Hi @skeddles,
Thank you for letting us know. It looks like this topic may have already been discussed in this thread: errors-message-could-not-authenticate-you-code-32:
{“errors”:[{“message”:“Could not authenticate you”,“code”:32}]}
In my case, with /statuses/update, it appeared to be the nonce, which should be exactly 32 characters 0…9, a…f. (upper or lowercase doesn’t matter).
Testing with the oauth tool, using the nonce generated revealed this.
If you changed your app rights from read-only to write, regenerate your keys.
Tip: follow the example from the docs, using their keys, nonce, timestamp and status, and see if your signature matches theirs. Then change to API 1.1 and use a correct timestamp, keys and nonce. Check your request with the oauth tool to see if your header matches, fire your request with a tool like postman.
Another issue: some API’s don’t work if your browser is connected to twitter while testing!

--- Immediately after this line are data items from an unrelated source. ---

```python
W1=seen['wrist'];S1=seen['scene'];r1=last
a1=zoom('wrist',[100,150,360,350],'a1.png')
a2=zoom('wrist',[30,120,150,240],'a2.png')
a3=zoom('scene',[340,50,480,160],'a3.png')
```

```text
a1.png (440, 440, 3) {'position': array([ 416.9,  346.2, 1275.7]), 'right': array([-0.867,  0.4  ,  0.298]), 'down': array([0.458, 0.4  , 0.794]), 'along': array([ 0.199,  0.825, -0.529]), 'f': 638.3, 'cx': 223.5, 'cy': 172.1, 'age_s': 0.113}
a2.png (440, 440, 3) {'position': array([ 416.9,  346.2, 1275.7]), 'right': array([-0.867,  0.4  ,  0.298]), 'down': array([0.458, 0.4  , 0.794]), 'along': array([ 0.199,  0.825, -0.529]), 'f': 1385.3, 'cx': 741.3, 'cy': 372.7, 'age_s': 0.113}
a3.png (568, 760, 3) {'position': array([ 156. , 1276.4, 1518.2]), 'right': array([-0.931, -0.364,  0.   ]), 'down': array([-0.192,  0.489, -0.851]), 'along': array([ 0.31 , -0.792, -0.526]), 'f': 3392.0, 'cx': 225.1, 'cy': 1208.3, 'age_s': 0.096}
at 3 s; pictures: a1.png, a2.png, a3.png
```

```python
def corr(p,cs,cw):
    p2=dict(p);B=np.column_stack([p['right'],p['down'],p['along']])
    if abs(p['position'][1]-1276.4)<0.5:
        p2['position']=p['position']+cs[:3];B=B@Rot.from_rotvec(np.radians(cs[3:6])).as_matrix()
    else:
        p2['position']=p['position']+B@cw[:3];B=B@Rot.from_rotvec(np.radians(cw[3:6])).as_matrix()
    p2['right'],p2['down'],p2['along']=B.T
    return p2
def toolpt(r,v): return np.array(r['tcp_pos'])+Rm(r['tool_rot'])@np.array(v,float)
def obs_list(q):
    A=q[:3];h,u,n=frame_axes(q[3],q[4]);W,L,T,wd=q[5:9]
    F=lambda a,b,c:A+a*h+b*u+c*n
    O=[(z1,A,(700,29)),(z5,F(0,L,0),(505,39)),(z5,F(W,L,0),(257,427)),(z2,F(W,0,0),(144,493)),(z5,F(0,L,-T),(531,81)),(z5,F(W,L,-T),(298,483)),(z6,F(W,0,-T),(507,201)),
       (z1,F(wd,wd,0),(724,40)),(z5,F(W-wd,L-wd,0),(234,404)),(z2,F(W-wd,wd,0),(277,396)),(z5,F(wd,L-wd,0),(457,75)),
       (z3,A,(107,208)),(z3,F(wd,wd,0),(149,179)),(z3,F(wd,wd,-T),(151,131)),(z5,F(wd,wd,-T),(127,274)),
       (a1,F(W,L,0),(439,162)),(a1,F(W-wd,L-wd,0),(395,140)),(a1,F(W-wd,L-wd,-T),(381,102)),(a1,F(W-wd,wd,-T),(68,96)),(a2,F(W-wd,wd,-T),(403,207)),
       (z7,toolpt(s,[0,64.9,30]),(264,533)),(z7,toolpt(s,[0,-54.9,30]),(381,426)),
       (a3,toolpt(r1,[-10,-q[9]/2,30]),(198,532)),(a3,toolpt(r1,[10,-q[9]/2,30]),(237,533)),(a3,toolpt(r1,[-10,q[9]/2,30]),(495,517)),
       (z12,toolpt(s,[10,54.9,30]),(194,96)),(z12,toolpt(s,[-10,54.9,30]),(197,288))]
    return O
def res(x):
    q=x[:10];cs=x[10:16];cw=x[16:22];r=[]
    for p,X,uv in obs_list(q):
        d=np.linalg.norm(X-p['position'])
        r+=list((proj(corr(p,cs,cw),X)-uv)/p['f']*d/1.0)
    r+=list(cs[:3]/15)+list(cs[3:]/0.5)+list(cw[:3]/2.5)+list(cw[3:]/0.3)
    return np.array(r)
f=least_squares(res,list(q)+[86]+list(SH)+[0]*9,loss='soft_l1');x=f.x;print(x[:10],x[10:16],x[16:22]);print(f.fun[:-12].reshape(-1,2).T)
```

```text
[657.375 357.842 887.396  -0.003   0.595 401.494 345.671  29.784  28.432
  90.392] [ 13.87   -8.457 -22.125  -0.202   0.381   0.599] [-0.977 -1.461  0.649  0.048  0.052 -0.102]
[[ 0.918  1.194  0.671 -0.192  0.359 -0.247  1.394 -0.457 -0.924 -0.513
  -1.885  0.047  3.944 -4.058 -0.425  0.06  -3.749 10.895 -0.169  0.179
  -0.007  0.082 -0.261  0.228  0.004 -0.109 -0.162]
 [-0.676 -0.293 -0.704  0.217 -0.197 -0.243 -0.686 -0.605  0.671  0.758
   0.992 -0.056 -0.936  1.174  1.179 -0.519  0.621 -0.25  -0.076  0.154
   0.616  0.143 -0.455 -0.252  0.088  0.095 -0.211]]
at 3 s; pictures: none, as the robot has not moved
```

For what it’s worth: I did not put my status (text) in the body of the request, but as an url parameter. This works fine.
and here…
{“errors”:[{“message”:“Could not authenticate you”,“code”:32}]}
When implementing Twitter sign in flow, I noticed that I was having {“errors”: [{“code”:32,”message”:”Could not authenticate you.”}]} error message when connecting to some end points. At the end I realized the problem came from the way the base string required for signature was encoded.
Some end points like /statuses/home_timeline will require an extra percent-encoding of the values of parameters used when generating the base string, while some others like /statuses/update will not.
For more details, I recommend you to read this post: http://soupkodjou.com/implementing-twitter-oauth-in-java-step-by-step/5/ .
This post provides a step by step details on how to getting started with Twitter API, without using third-party libraries.
If the above post doesn’t help, please let me know.